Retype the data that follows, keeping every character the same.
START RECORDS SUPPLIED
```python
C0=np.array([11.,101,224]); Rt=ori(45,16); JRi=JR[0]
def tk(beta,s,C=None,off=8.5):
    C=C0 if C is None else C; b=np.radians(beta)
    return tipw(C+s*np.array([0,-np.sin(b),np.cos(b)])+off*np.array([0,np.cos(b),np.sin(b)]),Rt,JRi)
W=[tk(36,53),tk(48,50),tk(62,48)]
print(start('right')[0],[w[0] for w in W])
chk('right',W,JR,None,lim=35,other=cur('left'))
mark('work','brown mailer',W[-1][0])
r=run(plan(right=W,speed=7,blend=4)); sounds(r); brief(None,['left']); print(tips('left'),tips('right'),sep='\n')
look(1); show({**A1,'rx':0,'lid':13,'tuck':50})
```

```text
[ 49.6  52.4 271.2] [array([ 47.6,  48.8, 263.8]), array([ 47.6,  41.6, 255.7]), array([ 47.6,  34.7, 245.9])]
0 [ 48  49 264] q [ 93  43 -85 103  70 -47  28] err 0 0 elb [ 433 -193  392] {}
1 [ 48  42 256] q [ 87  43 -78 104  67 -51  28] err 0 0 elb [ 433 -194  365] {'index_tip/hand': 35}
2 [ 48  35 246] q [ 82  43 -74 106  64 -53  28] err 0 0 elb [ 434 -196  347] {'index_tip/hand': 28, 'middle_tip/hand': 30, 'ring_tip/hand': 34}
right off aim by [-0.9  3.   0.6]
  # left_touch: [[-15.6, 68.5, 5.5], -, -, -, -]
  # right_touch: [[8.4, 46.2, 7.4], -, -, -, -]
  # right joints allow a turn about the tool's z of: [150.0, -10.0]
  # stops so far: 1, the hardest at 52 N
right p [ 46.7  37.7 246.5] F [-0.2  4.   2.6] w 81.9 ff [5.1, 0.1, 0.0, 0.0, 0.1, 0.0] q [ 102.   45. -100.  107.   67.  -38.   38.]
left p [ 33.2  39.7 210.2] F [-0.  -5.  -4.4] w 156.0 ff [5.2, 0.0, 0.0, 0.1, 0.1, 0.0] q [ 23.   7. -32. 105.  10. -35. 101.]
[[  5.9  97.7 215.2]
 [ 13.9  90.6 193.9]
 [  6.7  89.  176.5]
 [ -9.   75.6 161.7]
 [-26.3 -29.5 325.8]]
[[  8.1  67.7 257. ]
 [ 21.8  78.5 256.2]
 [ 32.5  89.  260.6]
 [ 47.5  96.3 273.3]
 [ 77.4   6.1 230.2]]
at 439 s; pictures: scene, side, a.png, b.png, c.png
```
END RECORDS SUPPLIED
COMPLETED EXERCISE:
```python
C0=np.array([11.,101,224]); Rt=ori(45,16); JRi=JR[0]
def tk(beta,s,C=None,off=8.5):
    C=C0 if C is None else C; b=np.radians(beta)
    return tipw(C+s*np.array([0,-np.sin(b),np.cos(b)])+off*np.array([0,np.cos(b),np.sin(b)]),Rt,JRi)
W=[tk(36,53),tk(48,50),tk(62,48)]
print(start('right')[0],[w[0] for w in W])
chk('right',W,JR,None,lim=35,other=cur('left'))
mark('work','brown mailer',W[-1][0])
r=run(plan(right=W,speed=7,blend=4)); sounds(r); brief(None,['left']); print(tips('left'),tips('right'),sep='\n')
look(1); show({**A1,'rx':0,'lid':13,'tuck':50})
```

```text
[ 49.6  52.4 271.2] [array([ 47.6,  48.8, 263.8]), array([ 47.6,  41.6, 255.7]), array([ 47.6,  34.7, 245.9])]
0 [ 48  49 264] q [ 93  43 -85 103  70 -47  28] err 0 0 elb [ 433 -193  392] {}
1 [ 48  42 256] q [ 87  43 -78 104  67 -51  28] err 0 0 elb [ 433 -194  365] {'index_tip/hand': 35}
2 [ 48  35 246] q [ 82  43 -74 106  64 -53  28] err 0 0 elb [ 434 -196  347] {'index_tip/hand': 28, 'middle_tip/hand': 30, 'ring_tip/hand': 34}
right off aim by [-0.9  3.   0.6]
  # left_touch: [[-15.6, 68.5, 5.5], -, -, -, -]
  # right_touch: [[8.4, 46.2, 7.4], -, -, -, -]
  # right joints allow a turn about the tool's z of: [150.0, -10.0]
  # stops so far: 1, the hardest at 52 N
right p [ 46.7  37.7 246.5] F [-0.2  4.   2.6] w 81.9 ff [5.1, 0.1, 0.0, 0.0, 0.1, 0.0] q [ 102.   45. -100.  107.   67.  -38.   38.]
left p [ 33.2  39.7 210.2] F [-0.  -5.  -4.4] w 156.0 ff [5.2, 0.0, 0.0, 0.1, 0.1, 0.0] q [ 23.   7. -32. 105.  10. -35. 101.]
[[  5.9  97.7 215.2]
 [ 13.9  90.6 193.9]
 [  6.7  89.  176.5]
 [ -9.   75.6 161.7]
 [-26.3 -29.5 325.8]]
[[  8.1  67.7 257. ]
 [ 21.8  78.5 256.2]
 [ 32.5  89.  260.6]
 [ 47.5  96.3 273.3]
 [ 77.4   6.1 230.2]]
at 439 s; pictures: scene, side, a.png, b.png, c.png
```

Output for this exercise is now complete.